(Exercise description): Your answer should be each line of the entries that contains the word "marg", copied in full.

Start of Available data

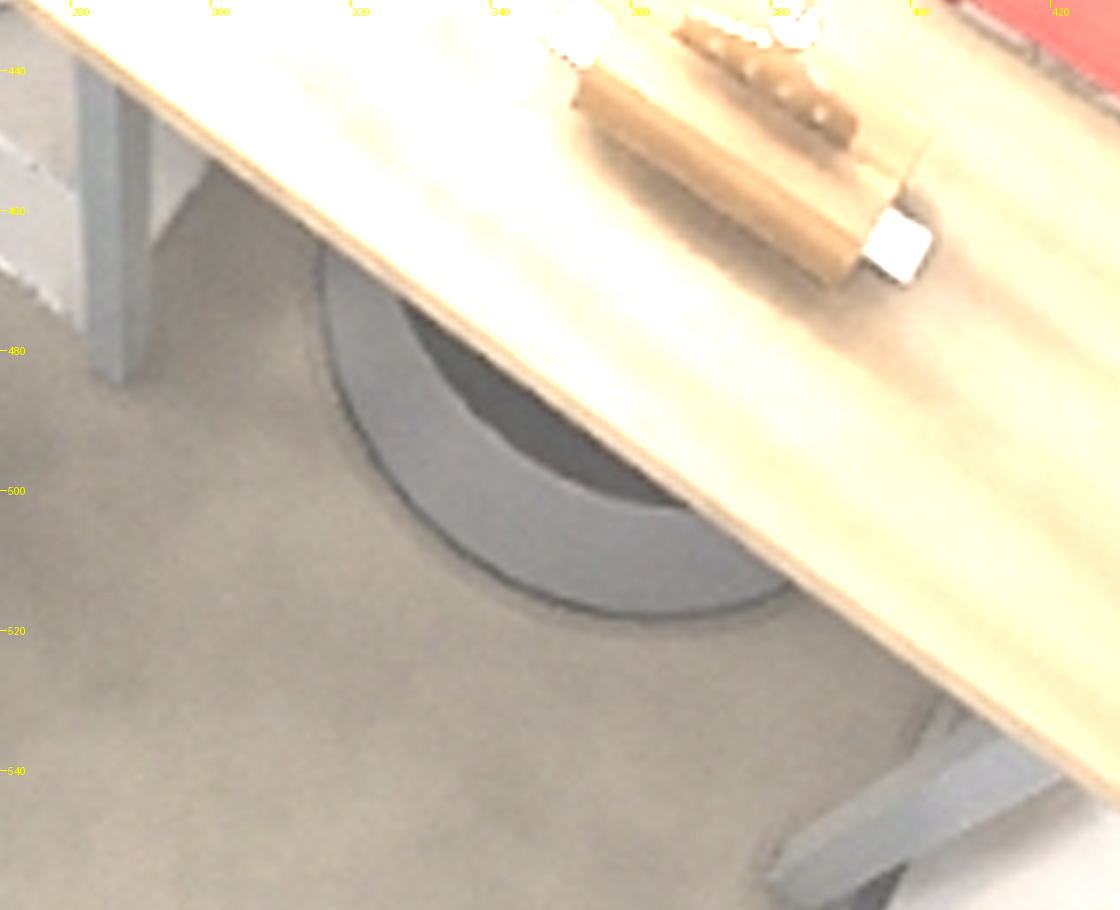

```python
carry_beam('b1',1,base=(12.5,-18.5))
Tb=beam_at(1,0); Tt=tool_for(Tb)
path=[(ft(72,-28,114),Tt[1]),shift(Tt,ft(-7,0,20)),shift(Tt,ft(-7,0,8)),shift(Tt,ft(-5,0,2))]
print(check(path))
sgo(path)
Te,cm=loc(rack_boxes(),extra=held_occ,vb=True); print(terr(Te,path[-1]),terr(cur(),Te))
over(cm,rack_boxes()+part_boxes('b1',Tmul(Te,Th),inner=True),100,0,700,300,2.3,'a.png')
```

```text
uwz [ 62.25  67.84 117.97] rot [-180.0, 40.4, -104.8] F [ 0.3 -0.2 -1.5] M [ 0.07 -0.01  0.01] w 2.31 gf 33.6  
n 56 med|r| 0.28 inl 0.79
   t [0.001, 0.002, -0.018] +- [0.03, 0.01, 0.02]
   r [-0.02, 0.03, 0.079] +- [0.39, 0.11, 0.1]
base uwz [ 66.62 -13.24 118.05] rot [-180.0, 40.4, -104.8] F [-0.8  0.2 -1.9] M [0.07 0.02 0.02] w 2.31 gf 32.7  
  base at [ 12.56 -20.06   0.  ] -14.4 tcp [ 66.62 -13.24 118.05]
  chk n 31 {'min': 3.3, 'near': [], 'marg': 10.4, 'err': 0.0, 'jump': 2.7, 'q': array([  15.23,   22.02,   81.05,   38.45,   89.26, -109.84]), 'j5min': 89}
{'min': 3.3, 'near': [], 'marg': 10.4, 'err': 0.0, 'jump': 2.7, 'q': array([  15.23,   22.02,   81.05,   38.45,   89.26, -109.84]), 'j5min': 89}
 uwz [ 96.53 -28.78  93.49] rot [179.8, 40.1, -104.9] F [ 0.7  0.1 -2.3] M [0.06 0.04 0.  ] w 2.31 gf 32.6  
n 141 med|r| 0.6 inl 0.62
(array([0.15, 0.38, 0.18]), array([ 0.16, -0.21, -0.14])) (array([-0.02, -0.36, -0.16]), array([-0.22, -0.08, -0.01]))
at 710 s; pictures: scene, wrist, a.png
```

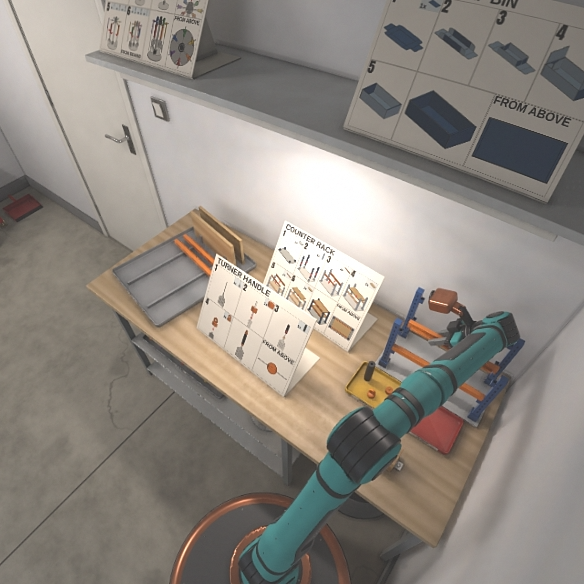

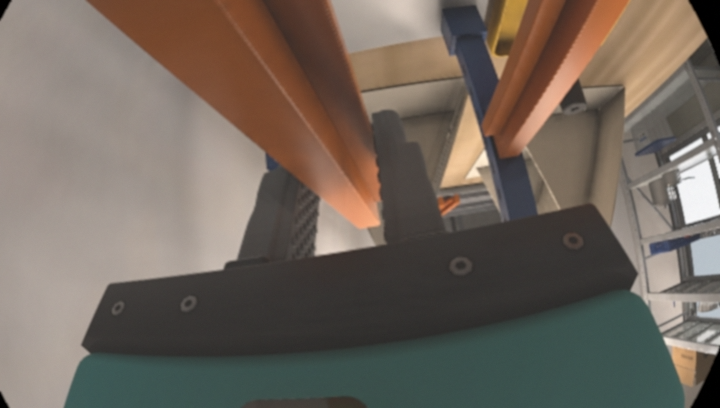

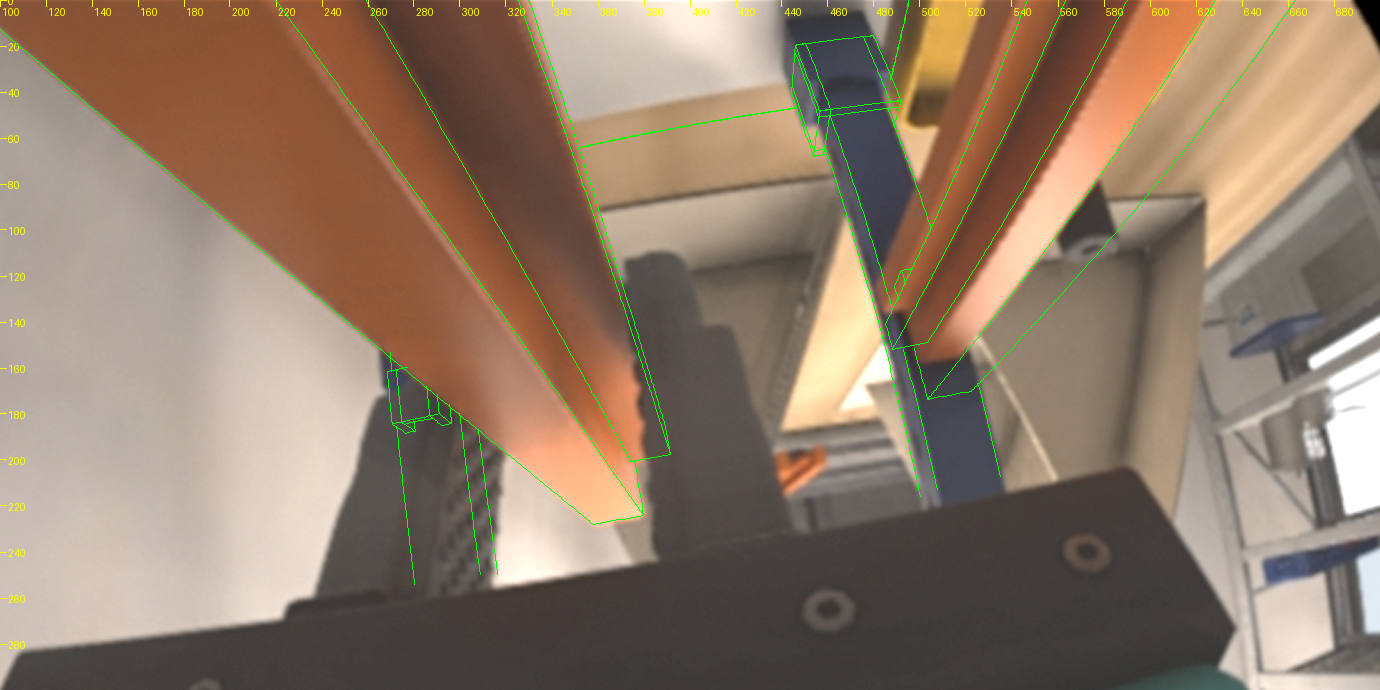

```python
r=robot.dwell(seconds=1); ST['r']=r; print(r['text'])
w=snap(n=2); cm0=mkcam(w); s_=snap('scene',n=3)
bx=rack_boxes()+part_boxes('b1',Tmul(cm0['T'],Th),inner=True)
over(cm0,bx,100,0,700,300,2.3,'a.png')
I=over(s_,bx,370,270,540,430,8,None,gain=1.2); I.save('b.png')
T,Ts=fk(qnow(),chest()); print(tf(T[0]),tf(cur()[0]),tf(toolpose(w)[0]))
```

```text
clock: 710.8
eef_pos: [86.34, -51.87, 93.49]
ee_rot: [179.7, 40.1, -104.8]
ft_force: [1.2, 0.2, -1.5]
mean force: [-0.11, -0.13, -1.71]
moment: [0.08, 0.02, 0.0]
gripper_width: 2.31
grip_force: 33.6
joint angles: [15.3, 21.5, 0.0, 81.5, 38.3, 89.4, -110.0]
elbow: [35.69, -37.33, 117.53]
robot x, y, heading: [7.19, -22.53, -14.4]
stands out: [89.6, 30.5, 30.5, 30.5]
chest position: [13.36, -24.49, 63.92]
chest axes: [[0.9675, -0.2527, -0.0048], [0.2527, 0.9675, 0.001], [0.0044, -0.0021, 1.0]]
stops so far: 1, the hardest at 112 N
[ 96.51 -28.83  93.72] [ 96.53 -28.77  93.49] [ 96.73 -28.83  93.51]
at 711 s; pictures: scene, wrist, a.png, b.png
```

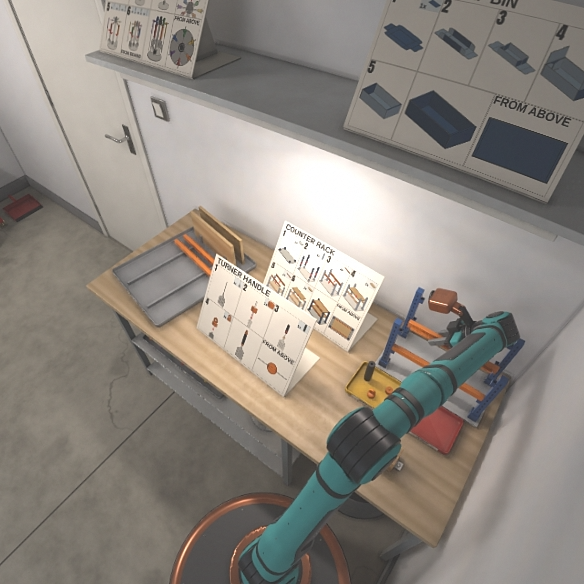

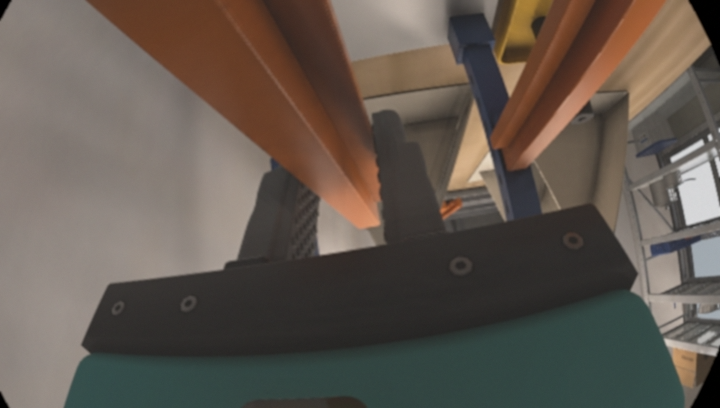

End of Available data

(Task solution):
  chk n 31 {'min': 3.3, 'near': [], 'marg': 10.4, 'err': 0.0, 'jump': 2.7, 'q': array([  15.23,   22.02,   81.05,   38.45,   89.26, -109.84]), 'j5min': 89}
{'min': 3.3, 'near': [], 'marg': 10.4, 'err': 0.0, 'jump': 2.7, 'q': array([  15.23,   22.02,   81.05,   38.45,   89.26, -109.84]), 'j5min': 89}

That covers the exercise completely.